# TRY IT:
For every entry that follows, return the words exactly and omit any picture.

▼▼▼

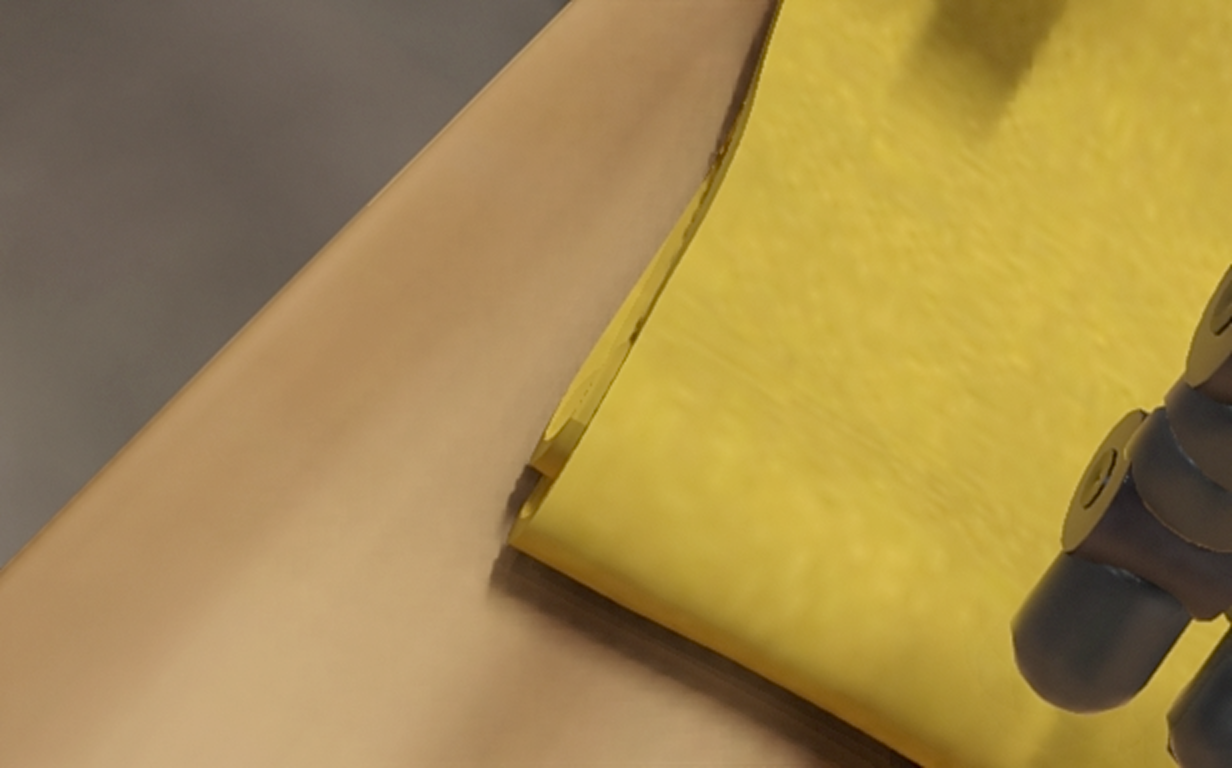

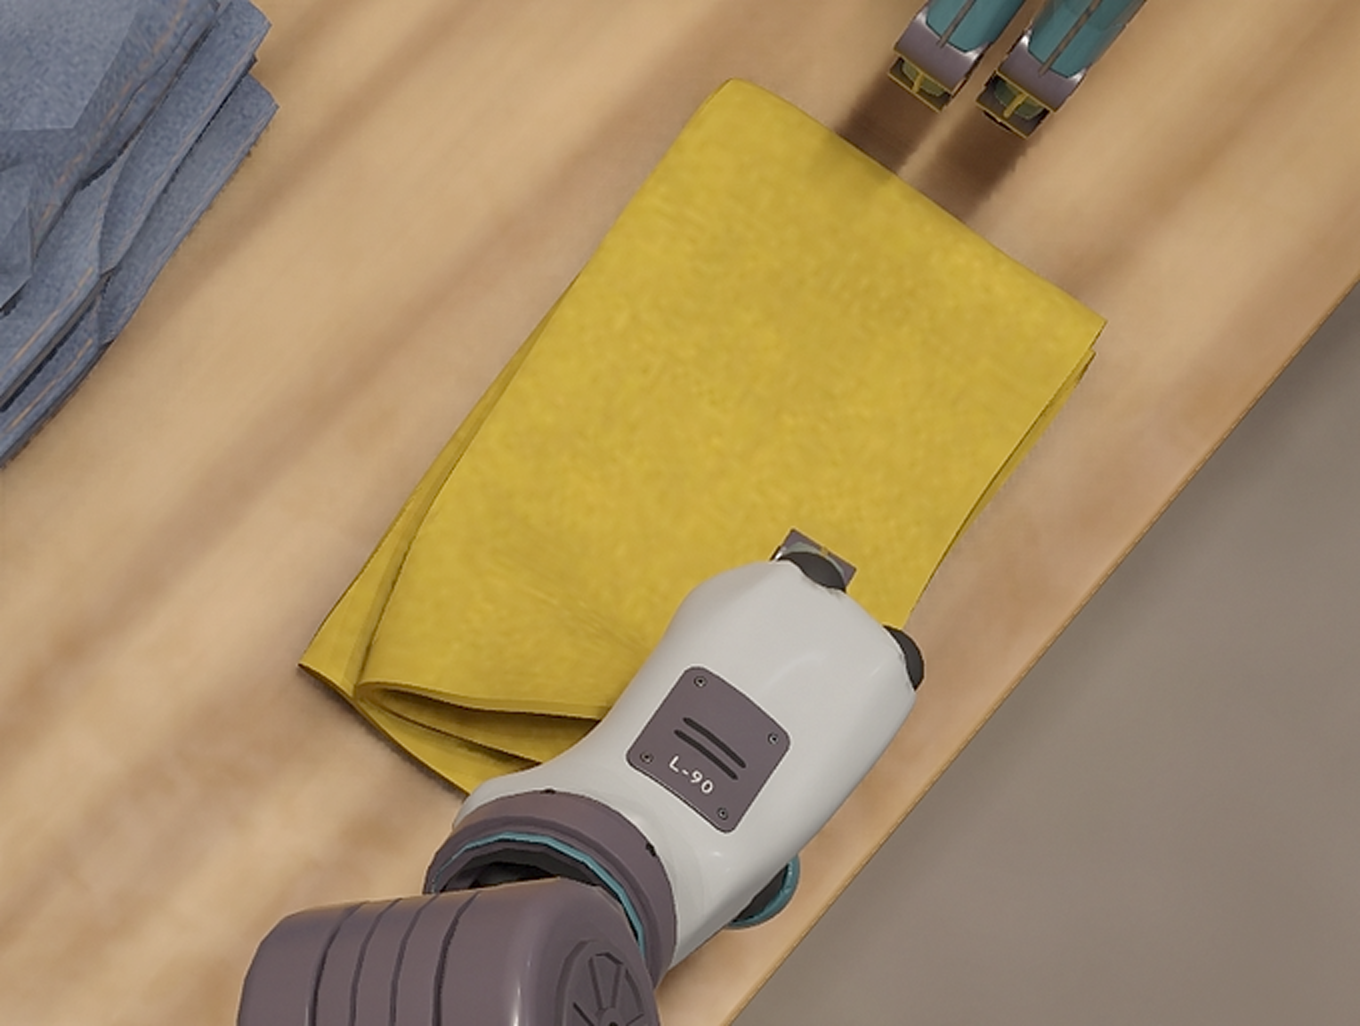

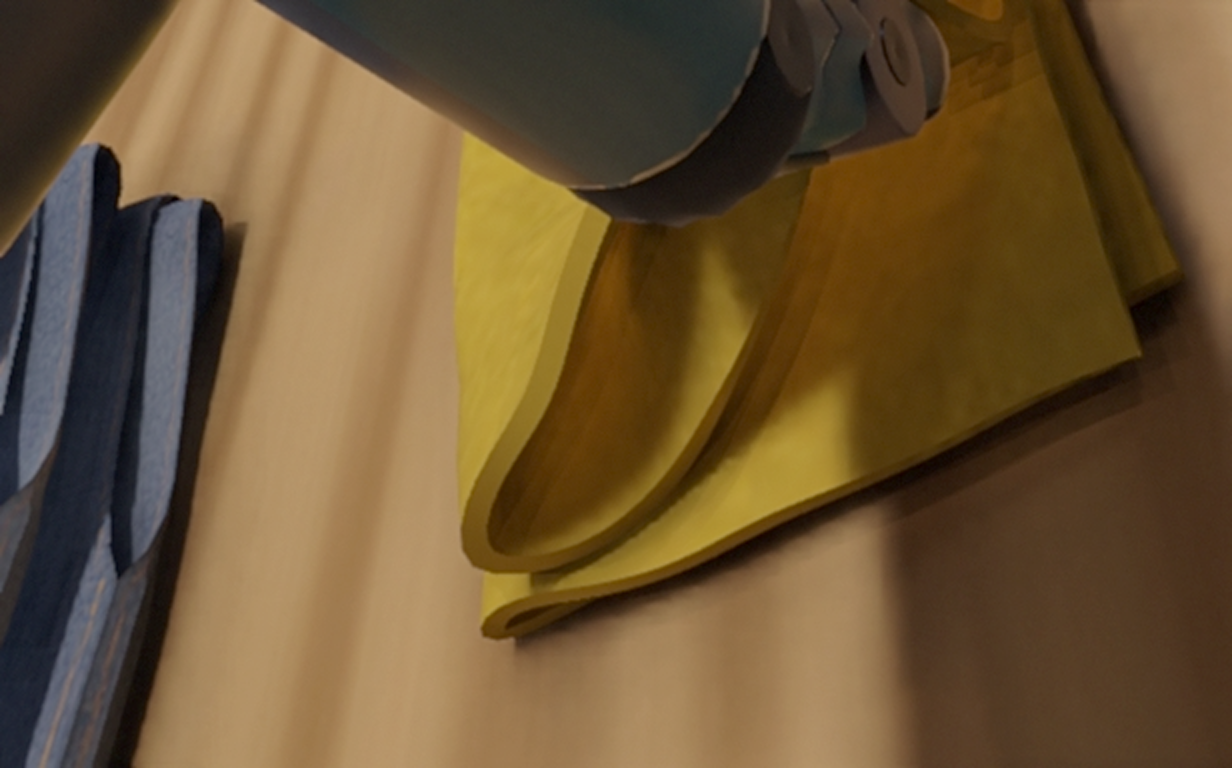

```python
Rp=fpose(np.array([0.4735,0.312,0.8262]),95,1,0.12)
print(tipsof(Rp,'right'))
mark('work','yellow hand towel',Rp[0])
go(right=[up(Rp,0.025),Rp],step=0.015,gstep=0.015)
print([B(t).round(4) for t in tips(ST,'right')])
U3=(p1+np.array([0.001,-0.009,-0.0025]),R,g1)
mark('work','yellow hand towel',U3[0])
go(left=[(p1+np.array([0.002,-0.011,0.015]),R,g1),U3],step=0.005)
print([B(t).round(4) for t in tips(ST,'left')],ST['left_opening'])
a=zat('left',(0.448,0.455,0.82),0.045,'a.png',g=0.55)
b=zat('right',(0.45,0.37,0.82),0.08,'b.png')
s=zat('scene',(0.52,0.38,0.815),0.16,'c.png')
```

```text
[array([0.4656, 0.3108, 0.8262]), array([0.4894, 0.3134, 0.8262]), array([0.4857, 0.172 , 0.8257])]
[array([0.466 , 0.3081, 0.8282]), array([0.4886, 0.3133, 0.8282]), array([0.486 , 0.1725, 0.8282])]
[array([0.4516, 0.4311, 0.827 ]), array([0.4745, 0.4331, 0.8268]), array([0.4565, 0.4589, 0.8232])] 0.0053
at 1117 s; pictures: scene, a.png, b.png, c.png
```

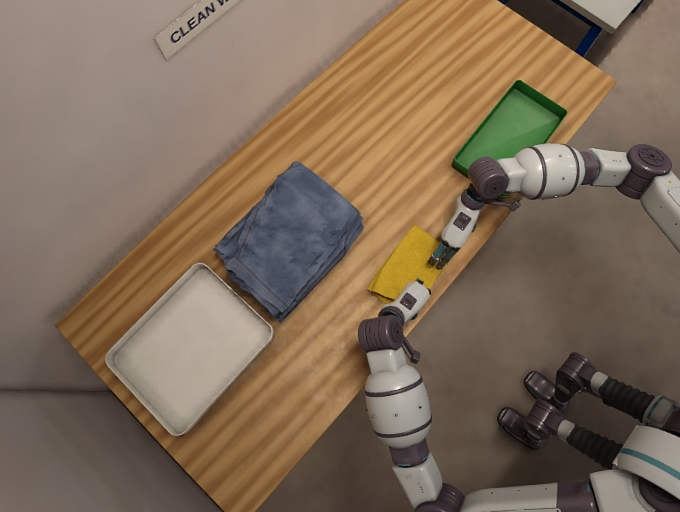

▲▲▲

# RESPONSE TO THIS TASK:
```python
Rp=fpose(np.array([0.4735,0.312,0.8262]),95,1,0.12)
print(tipsof(Rp,'right'))
mark('work','yellow hand towel',Rp[0])
go(right=[up(Rp,0.025),Rp],step=0.015,gstep=0.015)
print([B(t).round(4) for t in tips(ST,'right')])
U3=(p1+np.array([0.001,-0.009,-0.0025]),R,g1)
mark('work','yellow hand towel',U3[0])
go(left=[(p1+np.array([0.002,-0.011,0.015]),R,g1),U3],step=0.005)
print([B(t).round(4) for t in tips(ST,'left')],ST['left_opening'])
a=zat('left',(0.448,0.455,0.82),0.045,'a.png',g=0.55)
b=zat('right',(0.45,0.37,0.82),0.08,'b.png')
s=zat('scene',(0.52,0.38,0.815),0.16,'c.png')
```

```text
[array([0.4656, 0.3108, 0.8262]), array([0.4894, 0.3134, 0.8262]), array([0.4857, 0.172 , 0.8257])]
[array([0.466 , 0.3081, 0.8282]), array([0.4886, 0.3133, 0.8282]), array([0.486 , 0.1725, 0.8282])]
[array([0.4516, 0.4311, 0.827 ]), array([0.4745, 0.4331, 0.8268]), array([0.4565, 0.4589, 0.8232])] 0.0053
at 1117 s; pictures: scene, a.png, b.png, c.png
```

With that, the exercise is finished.